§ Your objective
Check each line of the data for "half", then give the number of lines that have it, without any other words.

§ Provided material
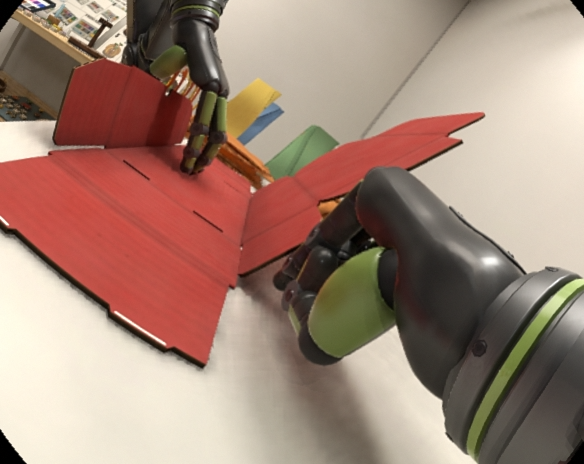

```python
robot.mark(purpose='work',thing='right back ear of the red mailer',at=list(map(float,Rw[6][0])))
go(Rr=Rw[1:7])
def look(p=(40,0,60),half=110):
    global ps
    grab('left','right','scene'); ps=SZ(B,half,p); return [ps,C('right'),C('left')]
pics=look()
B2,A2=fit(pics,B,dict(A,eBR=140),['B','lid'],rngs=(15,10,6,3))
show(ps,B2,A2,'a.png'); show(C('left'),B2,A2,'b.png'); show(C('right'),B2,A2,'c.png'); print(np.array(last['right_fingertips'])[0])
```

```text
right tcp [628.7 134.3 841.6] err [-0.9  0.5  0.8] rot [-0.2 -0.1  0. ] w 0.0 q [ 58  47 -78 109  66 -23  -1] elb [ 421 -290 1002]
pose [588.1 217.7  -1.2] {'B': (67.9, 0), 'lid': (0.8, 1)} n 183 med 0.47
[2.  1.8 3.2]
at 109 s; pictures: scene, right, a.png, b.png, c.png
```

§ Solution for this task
2